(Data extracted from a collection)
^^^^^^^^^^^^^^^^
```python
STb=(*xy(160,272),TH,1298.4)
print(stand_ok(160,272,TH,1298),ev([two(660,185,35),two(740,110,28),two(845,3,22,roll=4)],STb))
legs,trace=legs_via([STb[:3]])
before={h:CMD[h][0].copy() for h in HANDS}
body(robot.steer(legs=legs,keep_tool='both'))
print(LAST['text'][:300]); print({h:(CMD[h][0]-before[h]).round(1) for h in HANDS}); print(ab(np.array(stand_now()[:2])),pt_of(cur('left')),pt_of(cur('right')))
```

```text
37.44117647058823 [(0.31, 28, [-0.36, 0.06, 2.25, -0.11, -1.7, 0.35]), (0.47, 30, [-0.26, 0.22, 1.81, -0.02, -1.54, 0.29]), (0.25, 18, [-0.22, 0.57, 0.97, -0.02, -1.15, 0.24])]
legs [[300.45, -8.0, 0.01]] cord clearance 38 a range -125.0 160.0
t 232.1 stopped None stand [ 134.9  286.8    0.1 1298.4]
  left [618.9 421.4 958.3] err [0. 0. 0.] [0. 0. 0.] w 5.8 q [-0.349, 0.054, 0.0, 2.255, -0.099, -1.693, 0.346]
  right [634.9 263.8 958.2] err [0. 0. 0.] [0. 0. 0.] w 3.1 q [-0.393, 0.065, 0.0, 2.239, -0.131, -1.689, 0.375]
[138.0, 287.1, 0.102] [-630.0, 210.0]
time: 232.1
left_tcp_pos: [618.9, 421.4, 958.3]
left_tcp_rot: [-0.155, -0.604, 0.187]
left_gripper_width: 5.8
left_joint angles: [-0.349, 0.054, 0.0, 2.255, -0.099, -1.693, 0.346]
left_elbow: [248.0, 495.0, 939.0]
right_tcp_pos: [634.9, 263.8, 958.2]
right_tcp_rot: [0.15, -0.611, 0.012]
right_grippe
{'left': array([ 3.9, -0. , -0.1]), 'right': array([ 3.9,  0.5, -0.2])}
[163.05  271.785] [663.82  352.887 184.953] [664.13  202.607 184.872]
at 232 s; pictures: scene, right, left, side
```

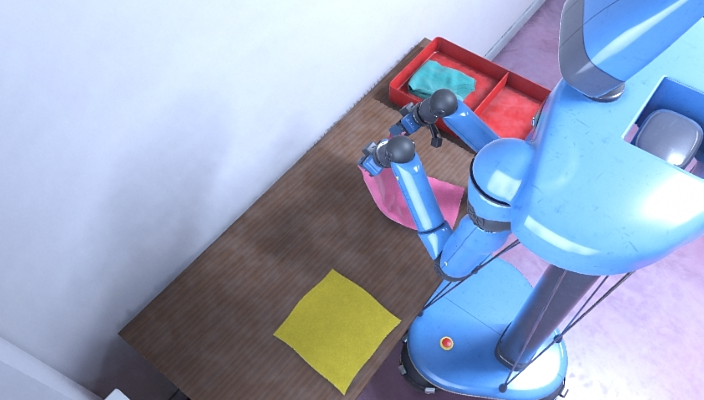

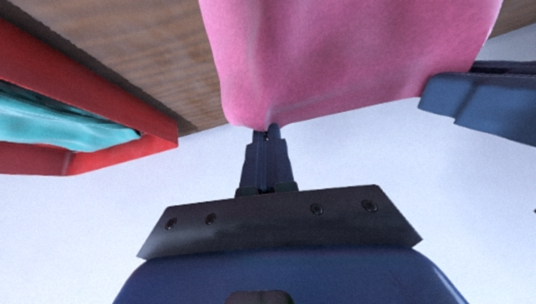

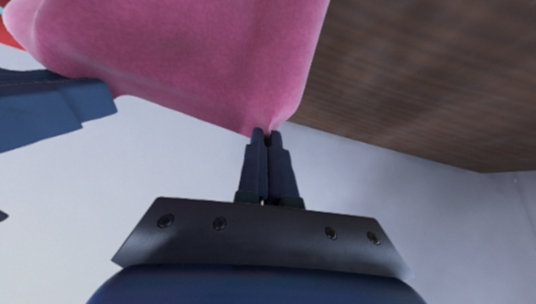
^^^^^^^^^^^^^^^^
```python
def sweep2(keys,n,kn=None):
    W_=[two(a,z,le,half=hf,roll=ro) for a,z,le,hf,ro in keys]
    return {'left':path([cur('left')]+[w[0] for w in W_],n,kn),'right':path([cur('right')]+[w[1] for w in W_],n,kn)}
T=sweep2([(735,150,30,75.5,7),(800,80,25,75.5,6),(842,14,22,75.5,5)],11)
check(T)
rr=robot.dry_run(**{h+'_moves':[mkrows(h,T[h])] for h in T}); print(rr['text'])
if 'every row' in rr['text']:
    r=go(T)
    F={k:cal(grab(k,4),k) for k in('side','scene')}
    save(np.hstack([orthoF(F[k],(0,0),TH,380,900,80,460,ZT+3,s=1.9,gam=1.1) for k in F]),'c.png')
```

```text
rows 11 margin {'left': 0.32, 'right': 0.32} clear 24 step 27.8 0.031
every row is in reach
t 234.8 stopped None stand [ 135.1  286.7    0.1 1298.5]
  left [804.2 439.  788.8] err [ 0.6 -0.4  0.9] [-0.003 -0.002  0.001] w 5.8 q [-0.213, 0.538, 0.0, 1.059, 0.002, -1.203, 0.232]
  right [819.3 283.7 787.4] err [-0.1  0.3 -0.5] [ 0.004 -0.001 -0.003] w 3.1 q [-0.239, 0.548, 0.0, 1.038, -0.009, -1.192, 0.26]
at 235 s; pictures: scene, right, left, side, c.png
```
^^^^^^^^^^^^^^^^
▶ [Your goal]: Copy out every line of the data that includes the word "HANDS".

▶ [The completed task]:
before={h:CMD[h][0].copy() for h in HANDS}
print(LAST['text'][:300]); print({h:(CMD[h][0]-before[h]).round(1) for h in HANDS}); print(ab(np.array(stand_now()[:2])),pt_of(cur('left')),pt_of(cur('right')))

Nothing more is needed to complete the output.